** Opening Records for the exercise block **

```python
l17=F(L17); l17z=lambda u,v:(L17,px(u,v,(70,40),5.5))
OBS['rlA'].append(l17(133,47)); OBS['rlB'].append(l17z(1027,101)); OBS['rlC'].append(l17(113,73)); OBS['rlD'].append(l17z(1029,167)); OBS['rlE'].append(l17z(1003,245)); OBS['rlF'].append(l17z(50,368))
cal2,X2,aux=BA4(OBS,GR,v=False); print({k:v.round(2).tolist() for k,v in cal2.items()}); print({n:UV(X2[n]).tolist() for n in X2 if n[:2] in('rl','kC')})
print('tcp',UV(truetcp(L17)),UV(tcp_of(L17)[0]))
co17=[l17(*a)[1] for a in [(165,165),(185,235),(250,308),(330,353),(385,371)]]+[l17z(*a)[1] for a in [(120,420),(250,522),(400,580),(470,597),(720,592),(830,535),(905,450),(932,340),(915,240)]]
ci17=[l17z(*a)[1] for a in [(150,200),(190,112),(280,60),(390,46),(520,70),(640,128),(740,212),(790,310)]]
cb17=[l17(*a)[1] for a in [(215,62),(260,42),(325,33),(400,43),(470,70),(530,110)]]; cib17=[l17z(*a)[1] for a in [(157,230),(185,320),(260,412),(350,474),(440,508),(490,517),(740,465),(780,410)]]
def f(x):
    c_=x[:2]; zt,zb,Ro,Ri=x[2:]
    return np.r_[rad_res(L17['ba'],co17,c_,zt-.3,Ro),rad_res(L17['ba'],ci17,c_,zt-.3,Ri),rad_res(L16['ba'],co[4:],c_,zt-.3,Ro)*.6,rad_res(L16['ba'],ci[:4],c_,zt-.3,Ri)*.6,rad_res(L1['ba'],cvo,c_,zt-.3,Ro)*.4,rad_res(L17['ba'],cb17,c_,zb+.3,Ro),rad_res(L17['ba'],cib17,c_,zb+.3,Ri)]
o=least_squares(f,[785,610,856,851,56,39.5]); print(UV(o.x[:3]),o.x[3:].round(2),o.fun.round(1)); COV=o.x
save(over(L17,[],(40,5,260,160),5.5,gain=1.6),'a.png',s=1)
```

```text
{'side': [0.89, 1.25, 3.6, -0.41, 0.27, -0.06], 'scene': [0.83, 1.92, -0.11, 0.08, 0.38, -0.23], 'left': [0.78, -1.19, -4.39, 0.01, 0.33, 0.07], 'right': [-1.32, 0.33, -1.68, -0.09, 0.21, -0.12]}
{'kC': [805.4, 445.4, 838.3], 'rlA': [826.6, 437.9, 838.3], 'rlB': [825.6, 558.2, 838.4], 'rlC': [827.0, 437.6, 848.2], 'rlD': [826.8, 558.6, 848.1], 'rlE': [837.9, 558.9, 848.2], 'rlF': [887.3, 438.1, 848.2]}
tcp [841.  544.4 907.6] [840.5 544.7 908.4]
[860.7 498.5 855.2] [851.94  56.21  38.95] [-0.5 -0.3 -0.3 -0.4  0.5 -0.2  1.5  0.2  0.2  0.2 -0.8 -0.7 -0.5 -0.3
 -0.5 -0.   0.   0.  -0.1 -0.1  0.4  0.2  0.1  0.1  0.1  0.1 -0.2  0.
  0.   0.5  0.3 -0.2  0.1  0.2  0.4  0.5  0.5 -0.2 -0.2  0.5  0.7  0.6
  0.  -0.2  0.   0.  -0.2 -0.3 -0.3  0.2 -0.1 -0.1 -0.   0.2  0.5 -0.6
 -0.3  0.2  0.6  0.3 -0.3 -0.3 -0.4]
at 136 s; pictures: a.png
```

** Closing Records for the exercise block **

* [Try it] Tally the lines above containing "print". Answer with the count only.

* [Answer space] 3